この国にとって、もう不要となった勇者は始末の対象なのだから。
「でも、彼女なら大丈夫さ」
「……根拠は?」
「僕の命を狙ってるから」
その言葉にリリヤスが固まる。彼女が綺麗に整えていた資料は床に落ちた。
机に手をついて、大きなため息をその場でつく。
まぁ、変なことを言ってることをルディは自覚していた。
「あんたって本当昔からめちゃくちゃだよね?」
「めちゃくちゃじゃないと、魔族との戦い終わらせられないでしょ」
「……それもそうだけど」
リリヤスが諦めたように肩を落として、姿勢を正した。半眼になってこちらを見やり、頬杖をつく。
「でも、なんかスッキリした顔してるわね。何か吹っ切れたの?」
「んー……ずっとあった違和感が消えたからかな」
「……違和感?」
魔族たちは普通に暮らしていた。人間と変わりなく。王家が言うほどの悪どさを感じなかった。
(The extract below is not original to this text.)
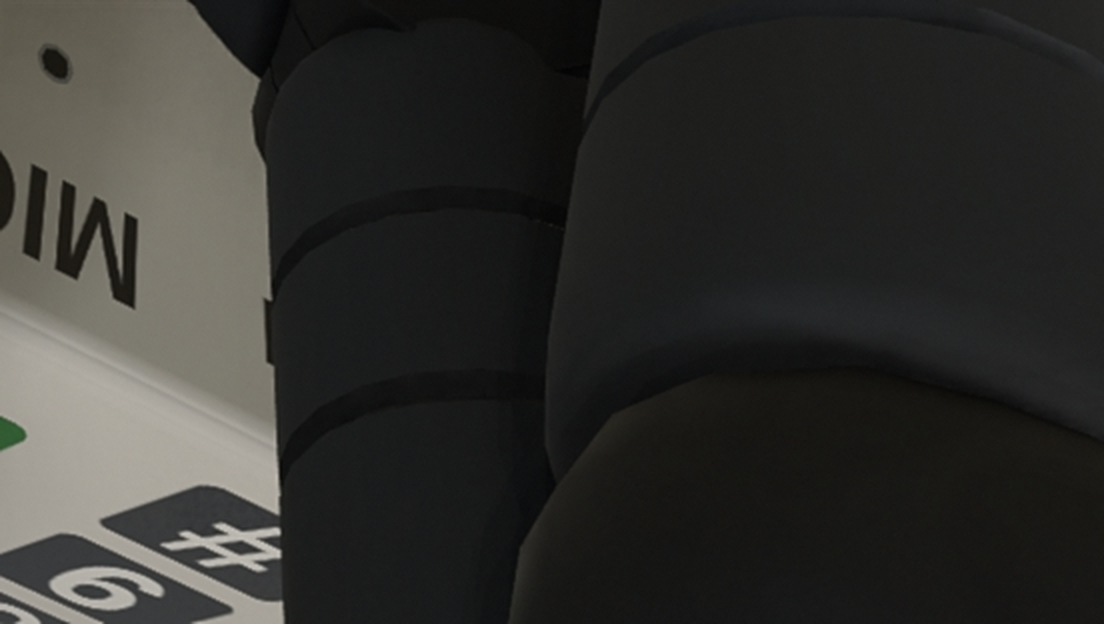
時折、剣を振るっている自分が悪いのではないかと思ったくらいだ。
その中で魔王は別格だった。最後は抵抗することもなく静かに殺されていったのだ。
「ずっと疑問に思ってた。本当に魔族たちは言うほど悪いのかって。そして、王家の僕への対応を見てさらにその疑念は強まったよ」
「……まぁ、彼らが言った魔王を倒せば魔物がいなくなるって話。嘘だったわけだしね」
むしろ、魔物は増加傾向にある。発生源の魔王を倒したはずなのにだ。
そのことに疑問を持たないとすれば、ただ何も考えてない使い勝手のいい人間だ。
「コノハちゃんが言ってたよ。魔族のほうが魔物の対処に困ってたって」
「……は?」
フリーズするリリヤスを見て、「まぁそうなるよね」と苦笑する。
「ま、勇者って明かしたのはさ、完全に僕の好奇心からだったんだけど……」
彼女から魔王の残滓が見えたため、何のために勇者を探しているか気になった。世界を破滅させるつもりだったのだとしたら、ルディは少女であろうと問答無用で殺していた。
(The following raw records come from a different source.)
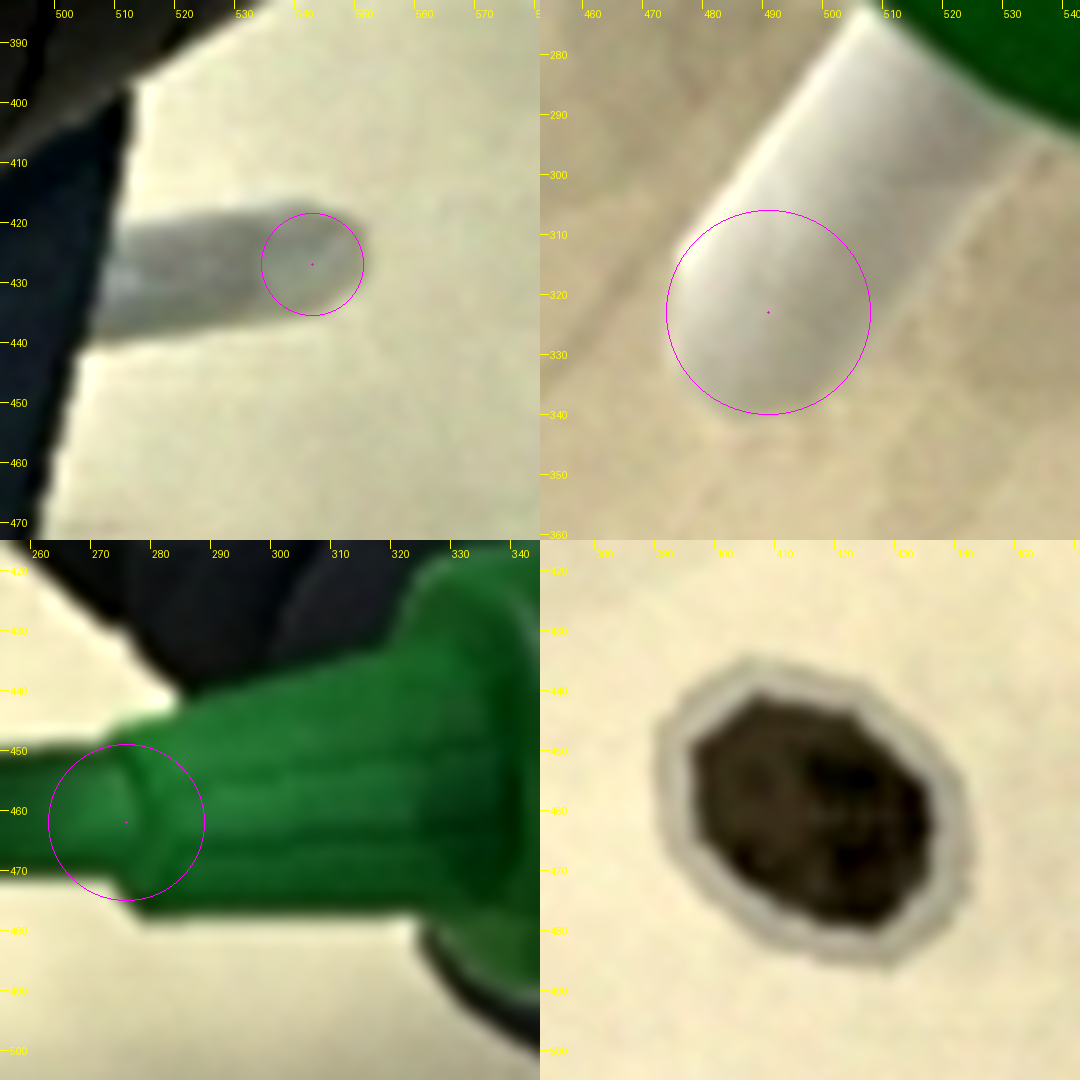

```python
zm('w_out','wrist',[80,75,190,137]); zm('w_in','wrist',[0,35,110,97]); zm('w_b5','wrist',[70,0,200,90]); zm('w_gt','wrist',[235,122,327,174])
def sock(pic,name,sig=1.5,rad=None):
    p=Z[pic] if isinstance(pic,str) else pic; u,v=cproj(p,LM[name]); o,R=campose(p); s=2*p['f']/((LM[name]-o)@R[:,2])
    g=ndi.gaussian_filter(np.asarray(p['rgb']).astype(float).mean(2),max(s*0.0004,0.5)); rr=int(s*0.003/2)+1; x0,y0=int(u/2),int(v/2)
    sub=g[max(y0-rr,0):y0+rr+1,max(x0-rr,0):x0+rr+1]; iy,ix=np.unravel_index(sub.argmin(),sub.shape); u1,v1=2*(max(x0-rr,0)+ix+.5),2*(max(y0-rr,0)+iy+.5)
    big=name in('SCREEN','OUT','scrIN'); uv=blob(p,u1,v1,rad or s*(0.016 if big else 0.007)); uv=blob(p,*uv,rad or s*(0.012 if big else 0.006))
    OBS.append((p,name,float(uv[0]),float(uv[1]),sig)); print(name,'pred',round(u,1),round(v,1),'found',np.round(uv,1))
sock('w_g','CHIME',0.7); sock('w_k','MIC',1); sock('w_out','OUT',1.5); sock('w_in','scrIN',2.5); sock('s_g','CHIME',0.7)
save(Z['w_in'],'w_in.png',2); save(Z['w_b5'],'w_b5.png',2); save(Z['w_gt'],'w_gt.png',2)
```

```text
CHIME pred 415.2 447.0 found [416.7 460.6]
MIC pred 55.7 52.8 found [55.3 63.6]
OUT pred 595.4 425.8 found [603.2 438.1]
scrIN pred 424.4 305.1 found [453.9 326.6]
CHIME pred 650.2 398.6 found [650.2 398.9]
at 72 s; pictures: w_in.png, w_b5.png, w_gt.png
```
だからあの時ダンジョンに連れて行ったのだ。あそこで殺せば、死体は魔物が処理してくれるから。
「結果的に明かして良かったかな」
含み笑い気味に彼は言う。
「その顔をしてるあんたは一番信用ならないわ……」
リリヤスの言葉に、さらなる笑みを返した。
「ありがとう、褒め言葉として受け取っておくよ」
報告書に目を落とし、羽ペンを走らせる。
ルディの頭の中には、真に滅すべきものは王家かもしれないと浮かぶ。